During last Sunday morning’s visit to the newsstand, I noticed a story listed on the cover of the most recent issue of the Atlantic magazine. It was the promise of finding out How The Web is Killing Truth that caused me to add the publication to my stack of Sunday morning purchases.

Sometime later I noticed a tweet by Google CEO, Eric Schmidt, that pointed to the same article online. The crux of the article concerns what happens when the crowd votes for the truth or falsity of a web page containing a news story. In particular, it deals with acts of collusion by right-wing operatives with regard to certain stories as they flowed through the Digg platform.

Digg depends on the authenticity and sincerity of its community to ‘digg’ or ‘bury’ stories based on their genuine thoughts and feelings. If the community were to break into ideological sub-communities that acted in concert to bury certain stories based on ideological principles, then the output of the platform could be systematically distorted.

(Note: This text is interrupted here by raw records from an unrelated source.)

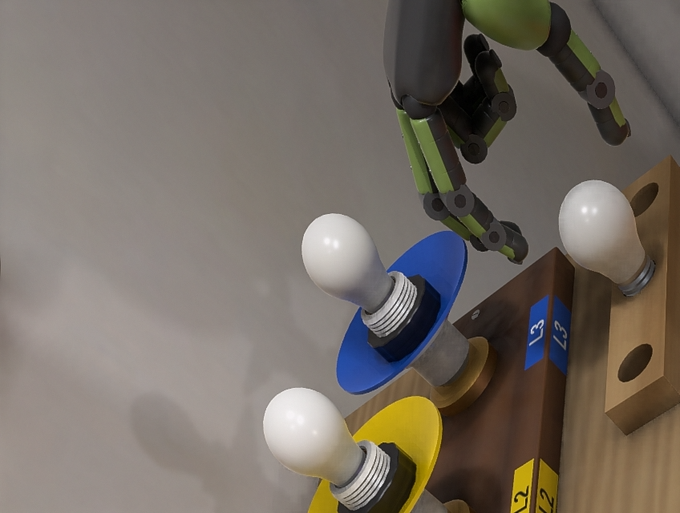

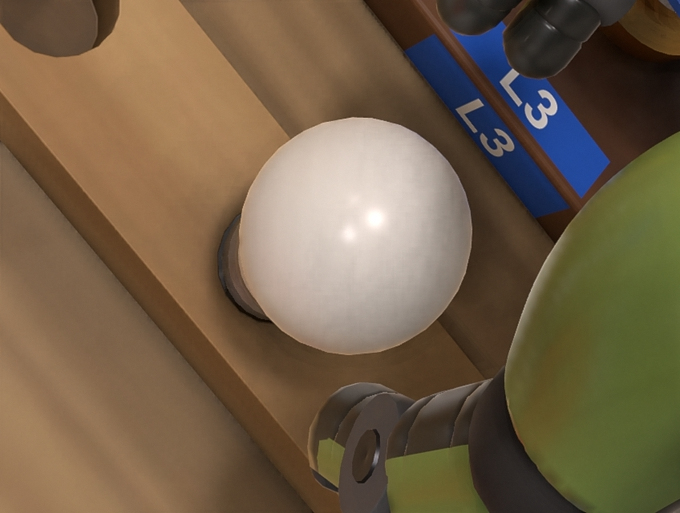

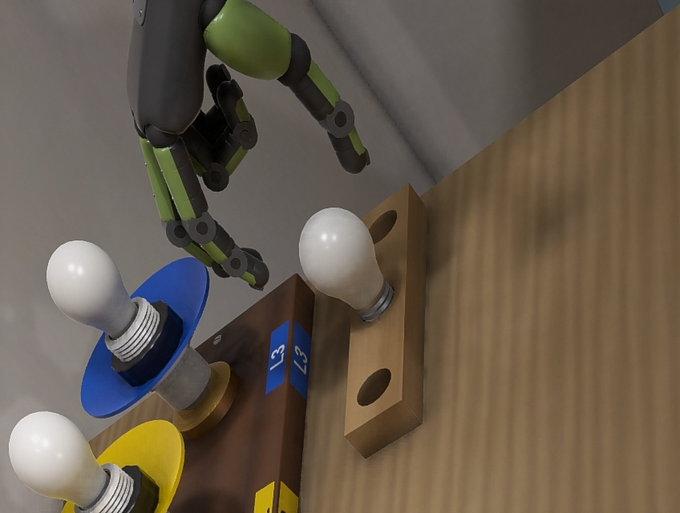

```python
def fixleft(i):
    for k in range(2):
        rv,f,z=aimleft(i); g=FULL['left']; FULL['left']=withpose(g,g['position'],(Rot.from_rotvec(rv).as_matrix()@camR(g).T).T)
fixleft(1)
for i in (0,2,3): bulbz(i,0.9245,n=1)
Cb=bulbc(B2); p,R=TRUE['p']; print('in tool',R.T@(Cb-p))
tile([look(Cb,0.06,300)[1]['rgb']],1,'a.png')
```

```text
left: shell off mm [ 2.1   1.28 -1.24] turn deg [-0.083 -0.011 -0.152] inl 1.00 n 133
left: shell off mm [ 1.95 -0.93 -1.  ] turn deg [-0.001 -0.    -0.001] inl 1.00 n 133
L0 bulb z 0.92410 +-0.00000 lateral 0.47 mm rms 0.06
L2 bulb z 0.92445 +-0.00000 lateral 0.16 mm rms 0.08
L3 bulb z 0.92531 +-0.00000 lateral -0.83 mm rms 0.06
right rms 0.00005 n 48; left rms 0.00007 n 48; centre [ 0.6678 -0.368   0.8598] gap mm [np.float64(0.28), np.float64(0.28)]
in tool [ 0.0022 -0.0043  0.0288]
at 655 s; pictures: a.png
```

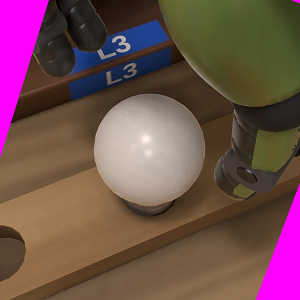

For a time Digg withdrew the ‘bury’ button in response to this dilemma. The ‘bury’ button provided a tool for political activists to swiftboat opinion pieces and stories from the opposing ideological camp. Rather than a genuine expression of the crowd, the platform’s output was filtered through the prism of two ideologies fighting for shelf space at the top of a prioritized list.

Eric Schmidt’s interest in the story may have reflected his understanding of how this kind of user behavior might affect PageRank, especially as it begins to add a real-time/social component. Larry Page’s search algorithm is based on the idea that the number and quality of citations attached to a particular page should determine its rank in a list of search results. The predecessor to this concept was the reputation accorded to scholars whose academic papers were widely cited within the literature of a topic.

Google is already filtering link spam from its algorithm with varying levels of success. But if we examine the contents of the circulatory system of email, we can see where this is going. Through the use of scripted automated systems, it’s estimated that from 90 to 95% of all email can be described as spam. This process of filtering defines an interesting boundary within the flood of new content pouring into the Network. In a sense, Google must determine what is an authentic expression versus what is inauthentic. In the real-time social media world, it was thought that by switching from keyword-hyperlinks-to -pages to people-as-public-authors-of-short-hypertext-messages that users could escape spam (inauthentic hyperlinkages) through the unfollow. But once you venture outside a directed social graph into the world of keywords, topics, hashtags, ratings, comments and news you’re back into the world of entities (people or robots) you don’t know saying things that may or may not be sincere.

1:1 In the beginning God created the heaven and the earth.
1:2 And the earth was without form, and void; and darkness was upon the face of the deep. And the Spirit of God moved upon the face of the waters.
1:3 And God said, Let there be light: and there was light.
1:4 And God saw the light, that it was good: and God divided the light from the darkness.
1:5 And God called the light Day, and the darkness he called Night. And the evening and the morning were the first day.
1:6 And God said, Let there be a firmament in the midst of the waters, and let it divide the waters from the waters.
1:7 And God made the firmament, and divided the waters which were under the firmament from the waters which were above the firmament: and it was so.
1:8 And God called the firmament Heaven. And the evening and the morning were the second day.
1:9 And God said, Let the waters under the heaven be gathered together unto one place, and let the dry land appear: and it was so.
1:10 And God called the dry land Earth; and the gathering together of the waters called he Seas: and God saw that it was good

And so Google saw the light, that it was good: and Google divided the light from the darkness. The good links that shed light from the bad links that dissemble and confuse. Of course, this is a very digital way of looking at language— a statement is either true or false. And with the exception of the spammers themselves, I think we can all agree that email, blog, twitter and any other kind of spam belongs on the other side of the line, over there in the darkness. When we say something is spam, we mean that it has no relevance to us and yet we, or our software agents, must process it. There is something false about spam.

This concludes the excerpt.